Going virtual has only strengthened the retailer’s already robust diversity and inclusion efforts, Graziani says
Not all B.C. companies needed a pandemic to show them the benefits of remote work. Take Best Buy Canada, which was moving toward a virtual model for its corporate staff before COVID pushed things along.
“We were already starting to hear from our incumbents and from candidates that people wanted the opportunity for more flexibility,” says Carol Graziani, the retailer’s newly appointed director of diversity and inclusion. “So we were going there anyway in a more conservative way, and when the pandemic occurred and we really saw the potential of real, total freedom and flexibility, we thought, Why would we want to go back?”
Graziani says the change has been a success in several ways, with more collaboration across departments and a general uptick in productivity. “Now when you’re online and you’re tackling something together, it’s quite focused and quite purposeful.”

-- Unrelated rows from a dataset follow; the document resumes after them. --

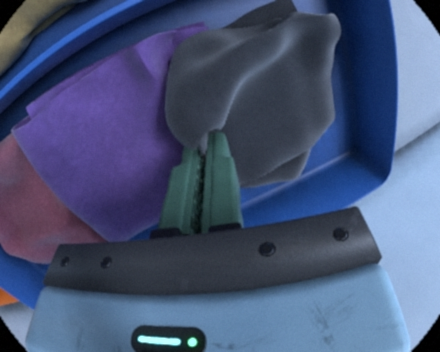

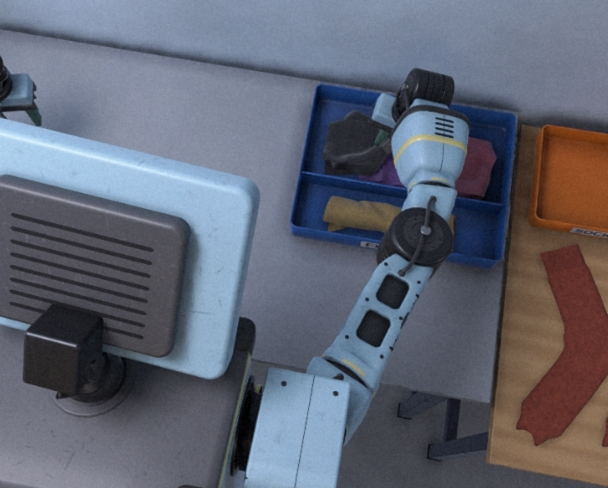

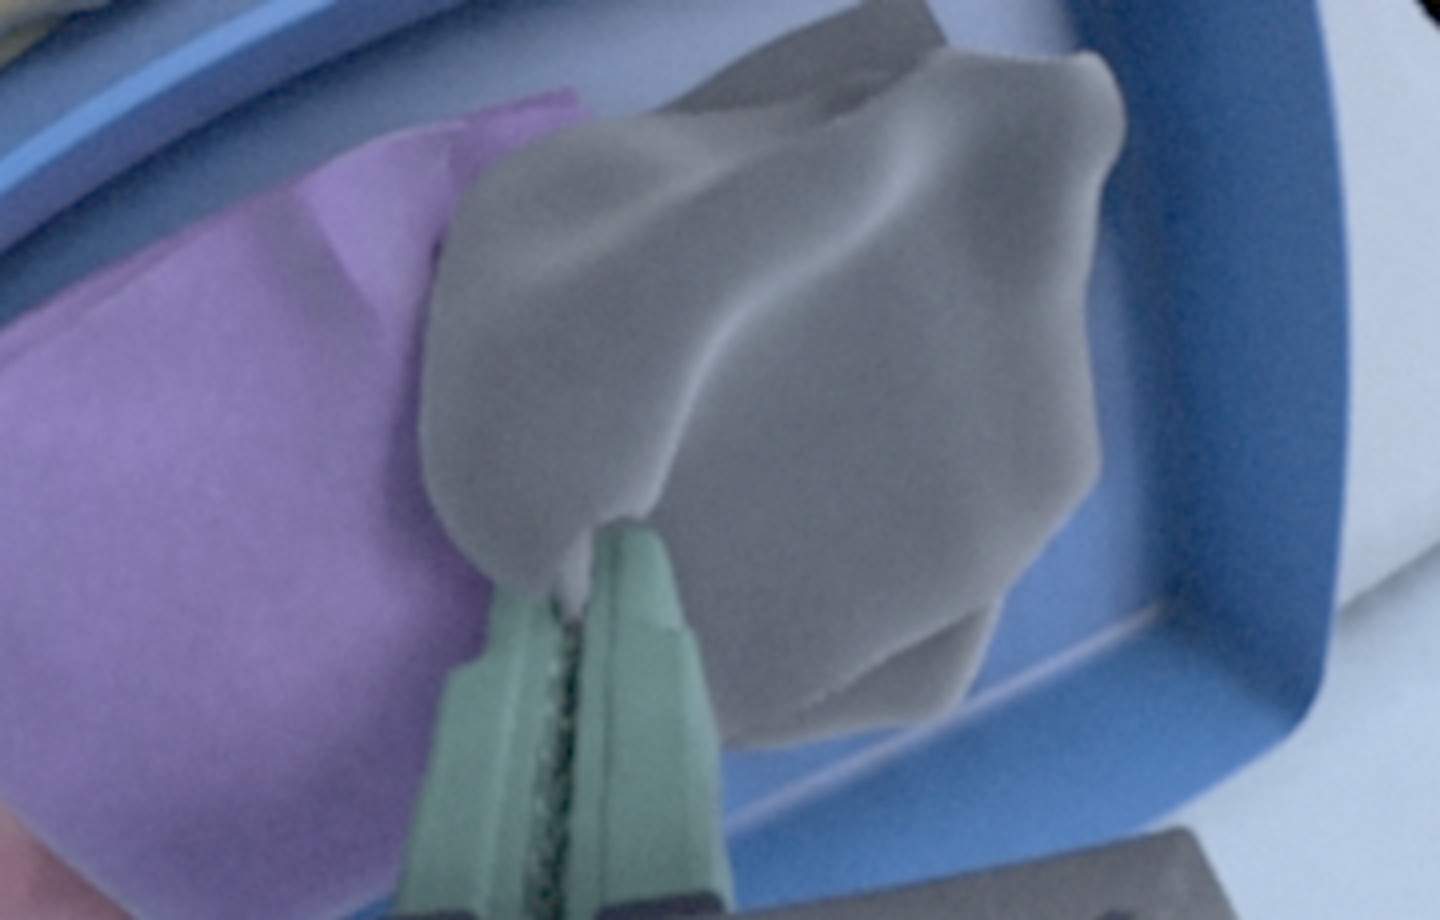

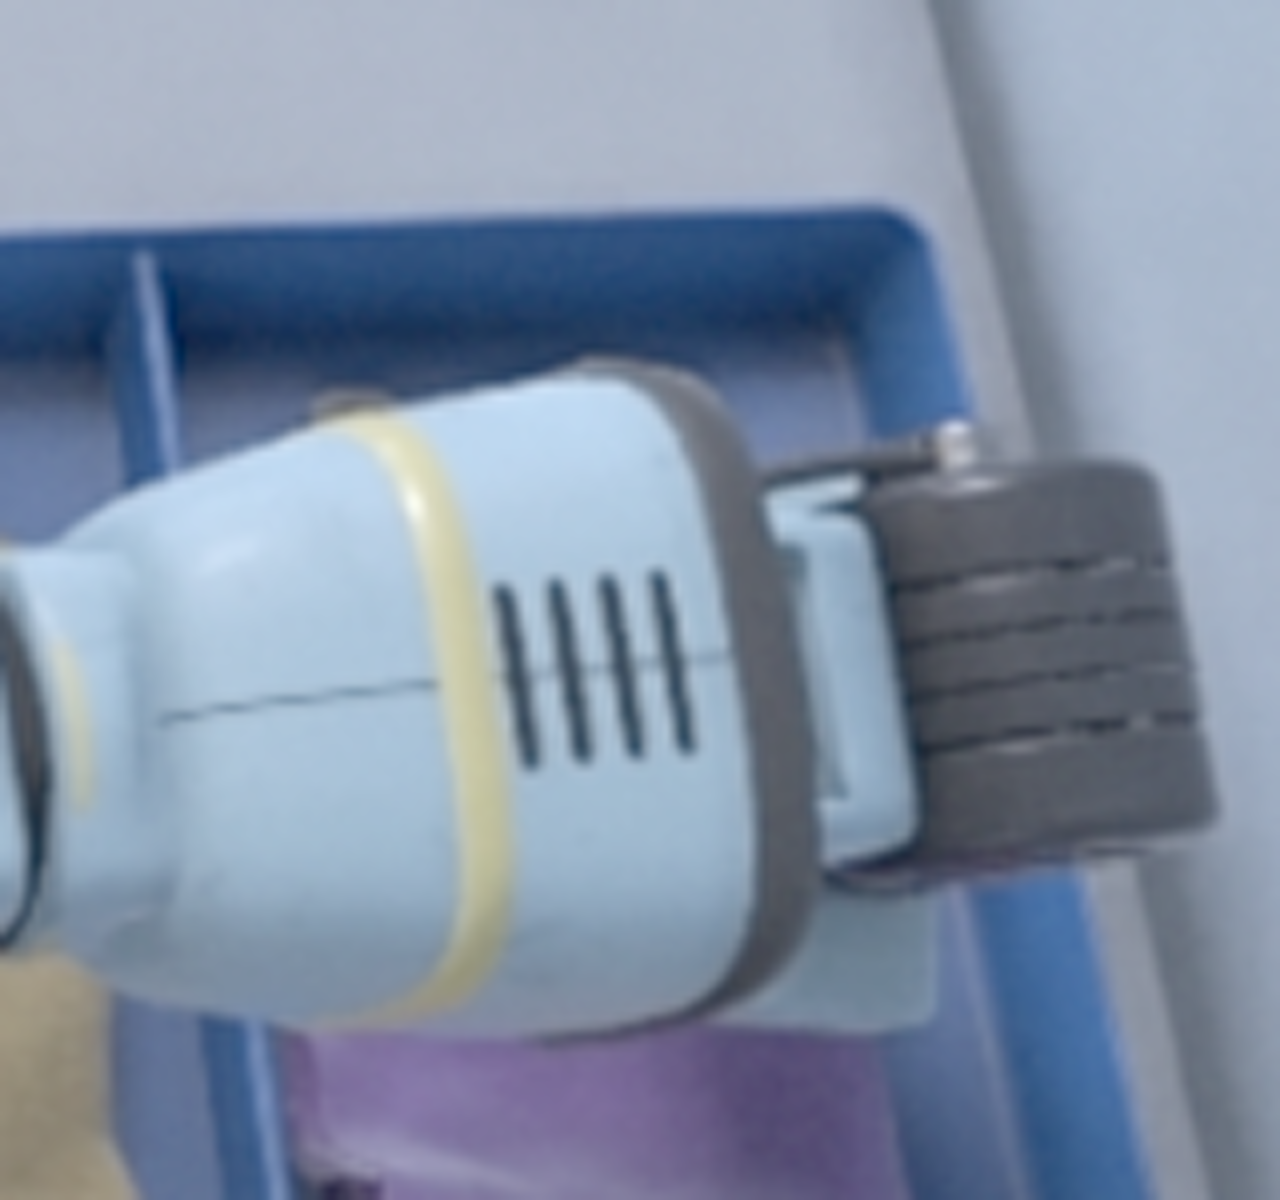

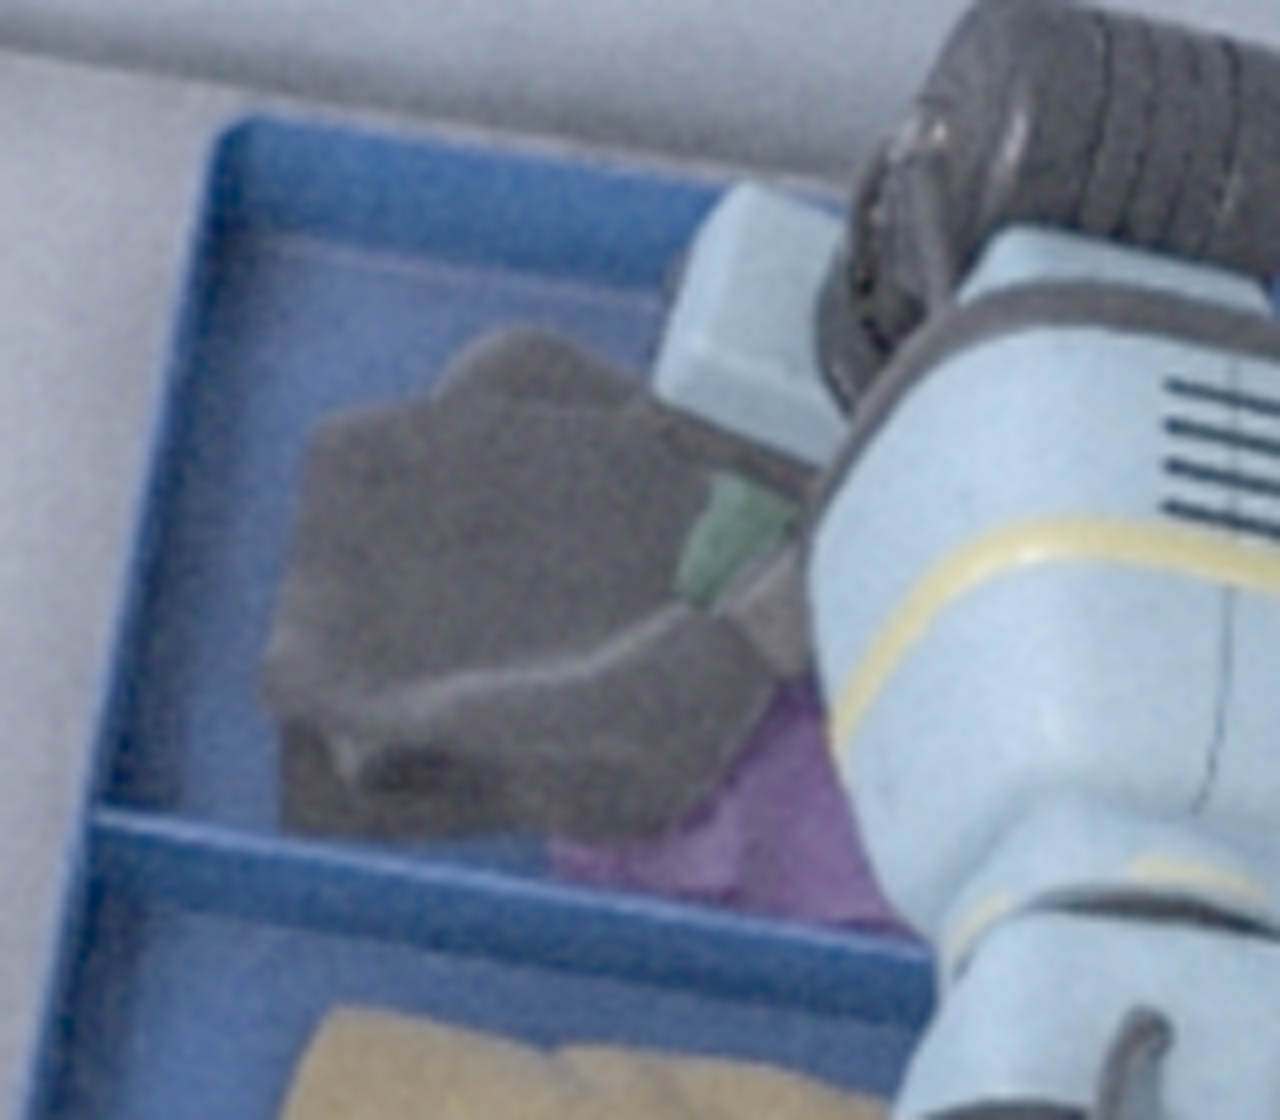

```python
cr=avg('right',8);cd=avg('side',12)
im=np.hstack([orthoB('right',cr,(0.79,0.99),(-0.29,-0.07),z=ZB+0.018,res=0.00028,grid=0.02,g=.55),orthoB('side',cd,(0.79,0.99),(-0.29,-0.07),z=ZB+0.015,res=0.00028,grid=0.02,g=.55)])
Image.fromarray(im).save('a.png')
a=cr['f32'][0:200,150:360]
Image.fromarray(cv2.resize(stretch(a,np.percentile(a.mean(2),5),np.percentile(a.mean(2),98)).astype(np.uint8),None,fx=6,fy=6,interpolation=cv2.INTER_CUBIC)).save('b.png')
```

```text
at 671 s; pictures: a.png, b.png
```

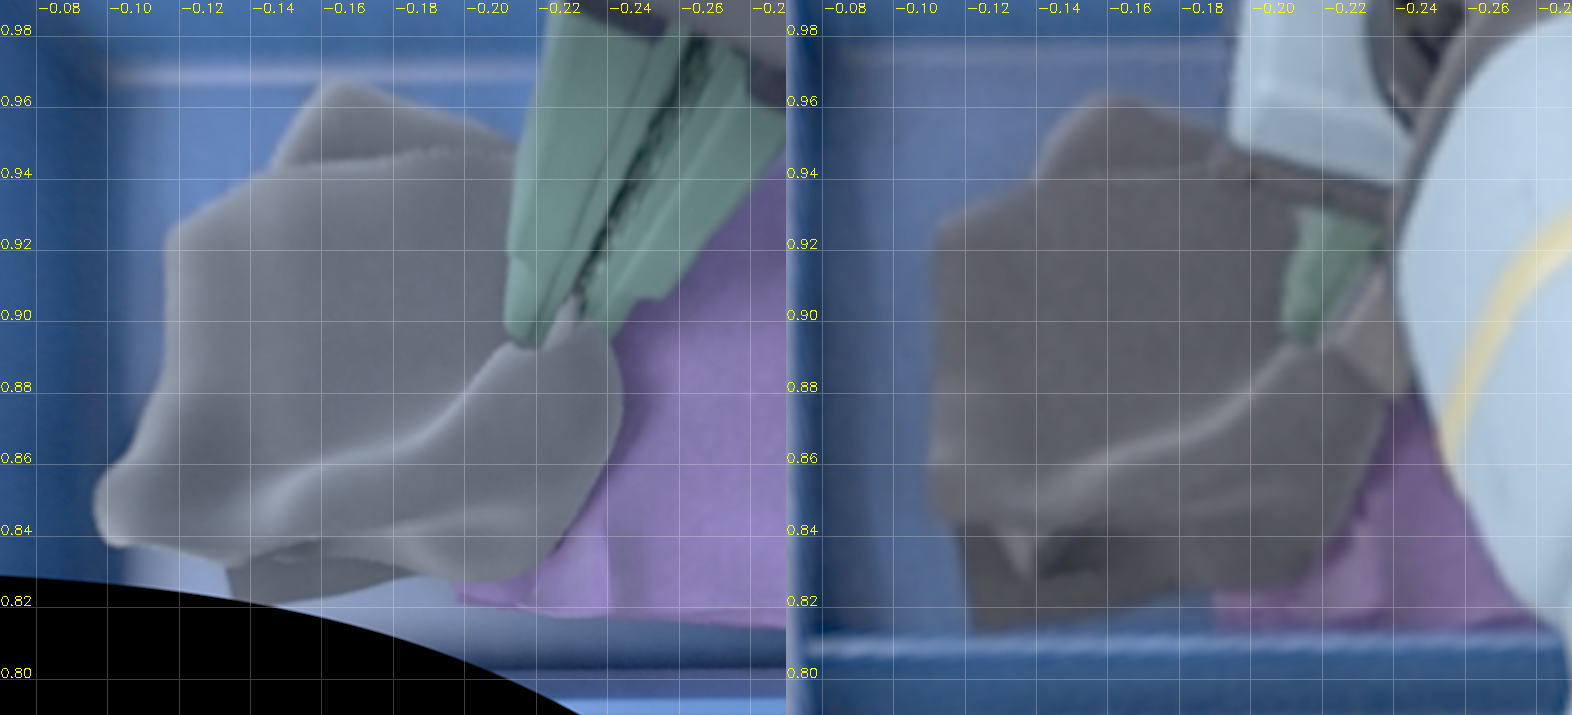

Remote work has also given many employees the chance to move out of the Lower Mainland for more-affordable housing, as well as greater flexibility for personal matters like family, medical appointments and exercise. “It’s just a lot more, I’m going to say, human, even though it’s virtual,” Graziani says. “It leaves space for the humanity of everybody.”
Now that its 1,200-strong corporate team can mostly work from home, Best Buy is still going ahead with its move from Burnaby to a new HQ in Mount Pleasant. Scheduled to open next February, the building will give the company a bricks-and-mortar space for complex collaboration, team-building and vendor meetings.
Though some staff might be happy never going back to the office, it’s not one size fits all. “We also know that some folks do not thrive in isolation or may just need a change,” Graziani says. “We see the new office as the flexible combination of ‘me work’ and ‘we work,’ when it makes sense.”
Having conquered WFH, Best Buy will use its new Vancouver HQ for in-person collaboration
During her 15 years with Best Buy’s human resources department—she was previously director of HR—Graziani has always advocated for inclusivity through education and other initiatives, with a focus on the LGBTQIA+ community. Her new role was created to unify steps taken by various parts of the organization—efforts that going virtual has only helped.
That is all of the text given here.